He looked at me. «Valentina prefers to be treated as a child, it is her choice.» He gazed down at her. «Don't you, ma dulce?» He lied with his voice, but he did not touch her as if she were a child.
She nodded, but those eyes gazed at me. Those eyes that held centuries of power trapped in a body too delicate to do most of the things in her mind. There were nights when I felt sorry for her; then there were moments, like now, when I wasn't certain that she'd have been sane even if she'd come over as an adult. There was simply something in her that wasn't quite right. It was sort of a chicken/egg question on Valentina's sanity. She'd never hurt me. Never done anything to purposefully frighten me. But she was on my short list of people that I wouldn't have trusted if I'd been helpless and alone with her. It had taken me months to realize that the reason she creeped me out was only partly the whole trapped-in-a-child's-body thing. Months to admit to myself that I was more afraid of Valentina than any other vamp who called Jean-Claude master.
«I think having a baby around would be fun,» she said.
«Fun, how?» I asked, not sure I wanted to hear the answer.
"I wouldn't be the smallest anymore," she said. It should have been an innocent statement, so why did I suddenly have the urge to tell her that if she tried to change my baby over into a vampire littler than herself, I would fucking kill her? Paranoid, or just cautious? So hard to tell the difference sometimes.
Richard moved closer to me, and I let him.
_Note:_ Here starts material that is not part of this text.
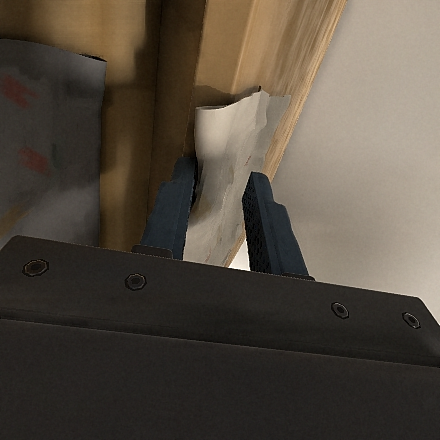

I wasn't the only one who felt something was terribly wrong with her. He put his arm across my shoulders, and I let him do that, too. Staring into Valentina's eyes I would have let almost anyone comfort me.
«No,» I said, slowly, «no, not too much time at the Circus.»
Micah moved closer to us, not touching me, because Richard never seemed to like that. He'd tolerate Jean-Claude touching me with him, but almost no one else. But I wasn't the only one weirded out by the «little girl.»
Jean-Claude looked back at us, still touching her shoulder. «I must find Bartolome, and chastise him for not watching her better.»
Valentina pulled away from Jean-Claude, and he let her go. She started walking farther into the room. Richard drew me in tighter against his body. Micah moved so that he was standing almost in front of me, blocking her from coming closer to me. Normally, I might have told him it wasn't necessary, but I didn't like how interested she'd been in the whole idea of the baby.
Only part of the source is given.